Multiteam Intervention Reduces Risk of Cardiovascular Disease Complications - European Medical Journal

Multiteam Intervention Reduces Risk of Cardiovascular Disease Complications

IMPLEMENTATION of a team-based multicomponent programme, as opposed to standard care, has demonstrated a decrease in the risk of cardiovascular disease (CVD) and mortality in patients with hypertension.

This research was of a population-based, prospective, matched cohort design, comparing usual care with the Risk Assessment and Management Program for Hypertension (RAMP-HT), an intervention combining treatment and evaluation from multiple specialties. Patients undergoing RAMP-HT received three services alongside usual care: nurse-led risk assessments every 12–30 months, as well as both nurse interventions, and specialist consultations where necessary.

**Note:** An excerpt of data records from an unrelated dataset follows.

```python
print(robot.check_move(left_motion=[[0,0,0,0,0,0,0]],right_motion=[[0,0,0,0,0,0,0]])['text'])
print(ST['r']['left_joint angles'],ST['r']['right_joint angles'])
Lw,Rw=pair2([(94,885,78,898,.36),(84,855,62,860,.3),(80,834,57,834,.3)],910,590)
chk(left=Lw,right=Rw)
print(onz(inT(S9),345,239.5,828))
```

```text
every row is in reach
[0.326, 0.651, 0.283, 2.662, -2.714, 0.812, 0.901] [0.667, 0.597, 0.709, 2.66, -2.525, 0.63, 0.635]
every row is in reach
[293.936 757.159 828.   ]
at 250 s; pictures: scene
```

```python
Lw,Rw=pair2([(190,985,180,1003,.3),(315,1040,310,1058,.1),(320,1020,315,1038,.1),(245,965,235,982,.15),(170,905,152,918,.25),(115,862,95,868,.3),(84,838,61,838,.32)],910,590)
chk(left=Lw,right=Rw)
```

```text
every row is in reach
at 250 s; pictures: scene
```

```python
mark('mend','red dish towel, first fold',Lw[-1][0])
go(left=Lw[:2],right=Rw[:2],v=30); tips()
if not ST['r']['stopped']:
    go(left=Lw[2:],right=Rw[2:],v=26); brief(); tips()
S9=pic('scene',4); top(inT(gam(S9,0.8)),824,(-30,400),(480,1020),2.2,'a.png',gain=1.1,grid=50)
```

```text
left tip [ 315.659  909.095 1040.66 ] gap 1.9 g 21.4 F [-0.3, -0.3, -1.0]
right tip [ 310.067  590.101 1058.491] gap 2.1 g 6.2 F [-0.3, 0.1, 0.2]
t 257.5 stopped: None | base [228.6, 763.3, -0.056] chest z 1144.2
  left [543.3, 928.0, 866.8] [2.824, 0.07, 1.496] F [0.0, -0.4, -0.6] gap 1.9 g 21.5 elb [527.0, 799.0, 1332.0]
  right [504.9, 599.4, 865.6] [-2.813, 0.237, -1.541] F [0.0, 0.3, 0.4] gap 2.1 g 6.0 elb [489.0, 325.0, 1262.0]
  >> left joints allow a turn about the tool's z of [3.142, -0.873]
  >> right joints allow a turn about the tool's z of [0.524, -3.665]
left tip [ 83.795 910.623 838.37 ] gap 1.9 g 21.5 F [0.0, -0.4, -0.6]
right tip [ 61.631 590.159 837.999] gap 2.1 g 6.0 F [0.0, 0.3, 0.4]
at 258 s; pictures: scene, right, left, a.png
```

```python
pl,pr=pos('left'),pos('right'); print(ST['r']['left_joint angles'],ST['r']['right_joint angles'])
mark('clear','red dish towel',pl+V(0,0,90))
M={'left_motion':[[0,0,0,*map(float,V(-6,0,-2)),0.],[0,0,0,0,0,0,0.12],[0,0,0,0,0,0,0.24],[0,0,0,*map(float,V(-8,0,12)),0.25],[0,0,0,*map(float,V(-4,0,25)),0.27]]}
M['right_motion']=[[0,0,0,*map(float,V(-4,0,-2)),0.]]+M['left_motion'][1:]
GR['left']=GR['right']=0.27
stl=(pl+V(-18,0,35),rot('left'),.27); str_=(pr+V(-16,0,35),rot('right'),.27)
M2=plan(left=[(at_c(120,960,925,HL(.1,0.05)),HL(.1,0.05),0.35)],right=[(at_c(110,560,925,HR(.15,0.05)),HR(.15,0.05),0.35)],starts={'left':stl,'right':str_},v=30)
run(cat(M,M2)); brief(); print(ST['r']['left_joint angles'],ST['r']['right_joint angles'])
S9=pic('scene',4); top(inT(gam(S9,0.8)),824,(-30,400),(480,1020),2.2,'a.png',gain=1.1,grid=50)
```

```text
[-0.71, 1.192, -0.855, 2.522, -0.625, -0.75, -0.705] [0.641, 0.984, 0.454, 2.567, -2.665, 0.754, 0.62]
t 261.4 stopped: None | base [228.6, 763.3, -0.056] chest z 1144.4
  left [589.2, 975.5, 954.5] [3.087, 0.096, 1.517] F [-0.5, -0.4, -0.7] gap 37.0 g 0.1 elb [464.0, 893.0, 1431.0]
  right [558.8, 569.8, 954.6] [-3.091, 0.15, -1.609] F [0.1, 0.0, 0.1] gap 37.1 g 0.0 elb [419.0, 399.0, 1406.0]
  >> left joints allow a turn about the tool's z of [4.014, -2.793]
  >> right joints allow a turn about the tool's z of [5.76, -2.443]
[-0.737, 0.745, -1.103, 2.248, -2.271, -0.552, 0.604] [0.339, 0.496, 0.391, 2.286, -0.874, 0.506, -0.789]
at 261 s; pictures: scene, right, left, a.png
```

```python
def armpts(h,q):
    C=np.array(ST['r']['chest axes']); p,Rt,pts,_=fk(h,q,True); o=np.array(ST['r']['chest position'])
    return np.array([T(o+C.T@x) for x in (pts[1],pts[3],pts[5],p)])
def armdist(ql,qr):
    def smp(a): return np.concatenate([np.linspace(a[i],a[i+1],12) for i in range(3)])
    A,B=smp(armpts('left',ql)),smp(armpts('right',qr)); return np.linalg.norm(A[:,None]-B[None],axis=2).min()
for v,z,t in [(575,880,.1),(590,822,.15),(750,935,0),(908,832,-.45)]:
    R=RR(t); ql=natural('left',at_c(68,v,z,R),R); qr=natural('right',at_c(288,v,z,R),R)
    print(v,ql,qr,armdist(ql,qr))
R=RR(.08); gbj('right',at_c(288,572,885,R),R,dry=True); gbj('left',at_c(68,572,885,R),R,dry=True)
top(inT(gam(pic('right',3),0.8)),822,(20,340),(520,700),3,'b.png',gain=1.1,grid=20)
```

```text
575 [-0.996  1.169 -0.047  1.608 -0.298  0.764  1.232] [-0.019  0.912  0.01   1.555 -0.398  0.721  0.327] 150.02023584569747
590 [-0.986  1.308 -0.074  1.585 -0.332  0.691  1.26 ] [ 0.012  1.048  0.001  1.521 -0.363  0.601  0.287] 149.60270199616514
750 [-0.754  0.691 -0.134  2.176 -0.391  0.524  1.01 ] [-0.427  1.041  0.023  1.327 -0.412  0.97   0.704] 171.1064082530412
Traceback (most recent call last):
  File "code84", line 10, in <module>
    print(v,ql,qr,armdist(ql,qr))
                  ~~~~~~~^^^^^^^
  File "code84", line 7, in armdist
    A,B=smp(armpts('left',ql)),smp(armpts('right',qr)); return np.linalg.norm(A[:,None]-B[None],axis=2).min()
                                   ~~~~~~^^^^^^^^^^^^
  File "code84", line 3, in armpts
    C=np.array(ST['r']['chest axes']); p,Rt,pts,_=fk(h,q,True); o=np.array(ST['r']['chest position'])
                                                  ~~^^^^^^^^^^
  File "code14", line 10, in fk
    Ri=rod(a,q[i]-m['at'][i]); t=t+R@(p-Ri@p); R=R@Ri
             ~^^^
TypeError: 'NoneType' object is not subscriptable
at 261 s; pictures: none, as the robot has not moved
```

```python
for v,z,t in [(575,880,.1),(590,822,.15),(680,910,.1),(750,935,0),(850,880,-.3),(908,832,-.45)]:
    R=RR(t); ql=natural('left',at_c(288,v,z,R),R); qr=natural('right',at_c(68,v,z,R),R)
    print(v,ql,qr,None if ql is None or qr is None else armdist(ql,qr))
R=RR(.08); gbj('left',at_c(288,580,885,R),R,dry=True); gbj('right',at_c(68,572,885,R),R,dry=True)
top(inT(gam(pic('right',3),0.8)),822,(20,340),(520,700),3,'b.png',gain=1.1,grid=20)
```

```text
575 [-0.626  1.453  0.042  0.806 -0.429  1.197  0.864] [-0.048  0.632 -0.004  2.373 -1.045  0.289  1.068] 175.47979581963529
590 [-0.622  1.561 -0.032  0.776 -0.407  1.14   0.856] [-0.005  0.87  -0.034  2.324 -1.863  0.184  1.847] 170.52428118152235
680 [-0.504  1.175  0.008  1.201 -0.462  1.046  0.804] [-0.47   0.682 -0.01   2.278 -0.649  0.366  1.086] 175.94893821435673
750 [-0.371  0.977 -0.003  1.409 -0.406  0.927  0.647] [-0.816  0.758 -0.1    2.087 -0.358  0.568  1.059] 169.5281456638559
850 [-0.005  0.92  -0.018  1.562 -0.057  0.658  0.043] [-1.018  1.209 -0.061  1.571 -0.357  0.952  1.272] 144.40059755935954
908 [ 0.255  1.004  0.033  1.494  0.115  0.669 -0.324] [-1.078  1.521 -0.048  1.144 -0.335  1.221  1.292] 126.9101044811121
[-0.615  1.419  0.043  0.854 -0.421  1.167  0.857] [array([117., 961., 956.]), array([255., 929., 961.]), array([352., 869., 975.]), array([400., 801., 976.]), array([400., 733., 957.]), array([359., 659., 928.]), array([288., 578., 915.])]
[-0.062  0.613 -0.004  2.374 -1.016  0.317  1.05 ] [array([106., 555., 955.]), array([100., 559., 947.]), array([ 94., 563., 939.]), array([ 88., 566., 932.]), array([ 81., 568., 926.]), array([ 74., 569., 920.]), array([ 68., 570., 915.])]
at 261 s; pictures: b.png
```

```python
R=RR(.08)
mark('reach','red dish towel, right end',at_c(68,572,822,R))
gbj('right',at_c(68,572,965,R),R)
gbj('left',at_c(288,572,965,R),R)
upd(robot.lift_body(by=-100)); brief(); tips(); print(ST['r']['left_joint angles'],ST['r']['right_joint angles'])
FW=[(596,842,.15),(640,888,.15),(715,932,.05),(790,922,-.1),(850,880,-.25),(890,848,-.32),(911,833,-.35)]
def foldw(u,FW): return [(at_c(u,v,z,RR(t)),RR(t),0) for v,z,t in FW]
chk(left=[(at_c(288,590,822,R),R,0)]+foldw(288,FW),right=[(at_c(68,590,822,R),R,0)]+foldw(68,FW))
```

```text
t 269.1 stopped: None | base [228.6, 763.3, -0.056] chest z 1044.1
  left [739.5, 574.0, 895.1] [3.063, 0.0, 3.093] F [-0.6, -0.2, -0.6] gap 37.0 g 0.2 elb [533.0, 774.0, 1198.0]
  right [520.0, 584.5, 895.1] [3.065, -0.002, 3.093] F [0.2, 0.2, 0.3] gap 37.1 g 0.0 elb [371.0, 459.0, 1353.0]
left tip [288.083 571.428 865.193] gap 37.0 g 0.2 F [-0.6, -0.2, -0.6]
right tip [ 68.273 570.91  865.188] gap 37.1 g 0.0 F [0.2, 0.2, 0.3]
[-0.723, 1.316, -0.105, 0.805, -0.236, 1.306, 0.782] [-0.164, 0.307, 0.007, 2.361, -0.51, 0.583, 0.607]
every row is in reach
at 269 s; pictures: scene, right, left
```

After risk assessments, care plans were also logged using electronic health records. Esther Yu, University of Hong Kong, China, described the benefits of this “action reminder system accessible at any public primary care clinic to support team members clinical decision making.” Comparatively, participants receiving usual care had physician-led care every 8–16 weeks.

108,045 patents were assigned to the RAMP-HT group and 104, 662 to usual care, across 73 outpatient clinics in Hong Kong. All had uncomplicated hypertension and a mean age of 66 years. RAMP-HT participants had an 8.0% absolute risk reduction for CVD after 5 years, as well as a 1.6% absolute risk reduction for end-stage kidney disease, and a 10% absolute risk reduction for all-cause mortality.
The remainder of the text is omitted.